Autour du stade national d’Addis-Abeba : différents slogans à l’adresse des États-Unis. On peut voir « Ne touchez pas à l’Éthiopie » ou encore « Solutions africaines pour problèmes africains ». Une autre bannière réaffirme que le parti tigréen du TPLF, en guerre contre le pays, est une organisation terroriste. Nathanael confirme : « Il y a encore des membres du TPLF aux États-Unis. Ils font du lobby contre l’Éthiopie car c’est comme ça que fait le TPLF. Ils s’ingèrent dans nos affaires intérieures. »
Les manifestants affirment : « Nous sommes ici pour envoyer un message à tous les pays qui veulent s’ingérer dans nos affaires. Qu’importe si c’est l’Europe ou les États-Unis. Nous sommes souverains. »
« L’Amérique ne doit pas s’ingérer dans les affaires de notre pays », répètent en chœur des dizaines de jeunes. « Le gouvernement américain, s’il vous plait, laissez-nous tranquilles. On aime le monde entier ici. Notre gouvernement réalise de merveilleuses choses pour les Africains, les Éthiopiens, les Érythréens. S’il vous plaît, ne touchez pas à notre pays. »
Pour Joseph, ces sanctions ne sont pas seulement injustes mais illégitimes. « Les Américains doivent comprendre quelque chose. Nous avions un gouvernement avant eux. Leur histoire date d’il y a seulement 600 ans. La nôtre date de plus de 3 000 ans. On avait un gouvernement avant les Américains. »

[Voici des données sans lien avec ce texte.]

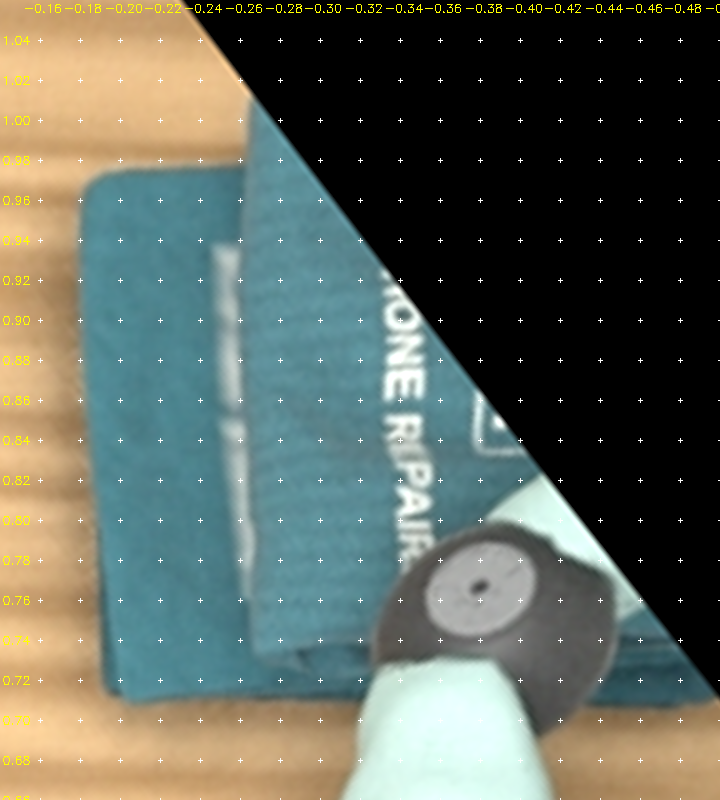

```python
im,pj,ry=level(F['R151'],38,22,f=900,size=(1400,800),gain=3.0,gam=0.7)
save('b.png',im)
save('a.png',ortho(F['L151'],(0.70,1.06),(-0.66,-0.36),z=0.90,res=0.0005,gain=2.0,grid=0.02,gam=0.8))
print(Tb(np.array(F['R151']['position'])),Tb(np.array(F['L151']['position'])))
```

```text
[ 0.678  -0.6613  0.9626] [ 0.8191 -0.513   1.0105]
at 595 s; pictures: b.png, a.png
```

Une manifestante ajoute, " l'Éthiopie, mon pays, ira de l'avant et ne reviendra pas en arrière. L'Amérique devrait nous lâcher les baskets. Nous devrons montrer que nous, Éthiopiens, continuerons en tant que nation."

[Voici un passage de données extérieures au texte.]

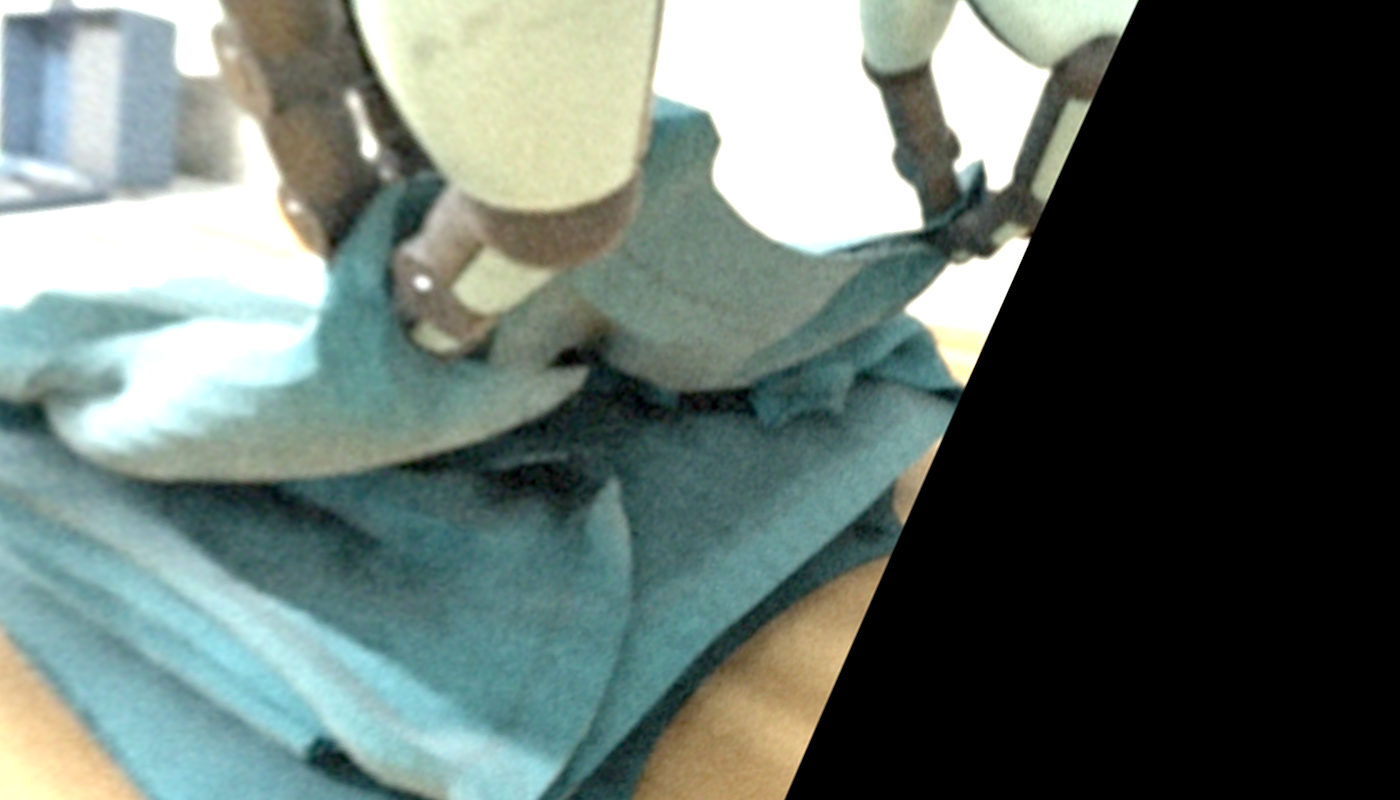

Le gouvernement éthiopien assurait, en début de semaine, qu’il réévaluerait ses relations bilatérales avec les États-Unis.
Pendant le rassemblement, il a aussi été question du Soudan tout comme de l’Égypte. Les deux pays s’opposent au second remplissage du Barrage de la Renaissance, le grand barrage éthiopien sur le Nil.
Les médias mainstream tentent cependant de faire passer ces manifestations comme une demande du gouvernement éthiopien. Mais ce n’est pas le cas. L’Éthiopie tout entière veut se défaire de la politique néocoloniale de l’Occident. Et ils œuvrent pour ça. Et les médias mainstream ne peuvent rien face aux populations africaines. Stop aux ingérences occidentales en Afrique et dans le monde.